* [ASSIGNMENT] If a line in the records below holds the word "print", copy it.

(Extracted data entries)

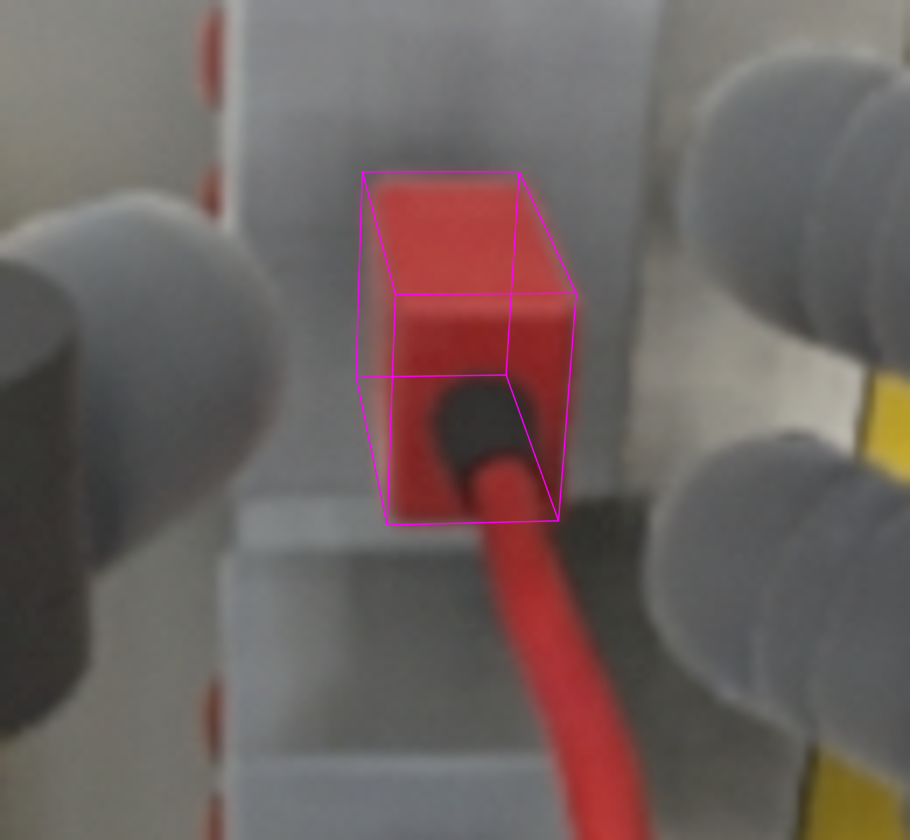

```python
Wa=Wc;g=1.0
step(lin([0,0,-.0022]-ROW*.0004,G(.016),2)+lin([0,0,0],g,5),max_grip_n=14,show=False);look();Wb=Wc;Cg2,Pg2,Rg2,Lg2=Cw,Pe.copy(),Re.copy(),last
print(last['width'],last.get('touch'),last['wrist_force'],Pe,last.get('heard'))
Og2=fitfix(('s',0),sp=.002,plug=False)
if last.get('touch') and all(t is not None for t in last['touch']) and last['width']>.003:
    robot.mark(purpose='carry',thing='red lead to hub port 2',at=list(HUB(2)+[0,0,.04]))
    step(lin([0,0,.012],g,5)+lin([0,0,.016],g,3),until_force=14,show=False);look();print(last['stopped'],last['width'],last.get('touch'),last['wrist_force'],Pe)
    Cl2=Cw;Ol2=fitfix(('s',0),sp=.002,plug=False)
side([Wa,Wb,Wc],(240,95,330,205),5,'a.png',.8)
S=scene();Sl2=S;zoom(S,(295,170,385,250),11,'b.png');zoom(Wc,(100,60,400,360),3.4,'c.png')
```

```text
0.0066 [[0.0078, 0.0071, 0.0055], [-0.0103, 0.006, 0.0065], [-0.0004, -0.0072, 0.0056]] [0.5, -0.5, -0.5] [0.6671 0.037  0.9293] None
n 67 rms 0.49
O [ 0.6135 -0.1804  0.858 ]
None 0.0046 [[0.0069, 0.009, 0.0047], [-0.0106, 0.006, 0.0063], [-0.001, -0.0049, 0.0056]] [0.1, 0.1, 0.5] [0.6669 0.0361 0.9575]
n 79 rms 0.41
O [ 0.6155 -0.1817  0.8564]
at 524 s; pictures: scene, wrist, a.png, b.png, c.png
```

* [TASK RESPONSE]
print(last['width'],last.get('touch'),last['wrist_force'],Pe,last.get('heard'))
    step(lin([0,0,.012],g,5)+lin([0,0,.016],g,3),until_force=14,show=False);look();print(last['stopped'],last['width'],last.get('touch'),last['wrist_force'],Pe)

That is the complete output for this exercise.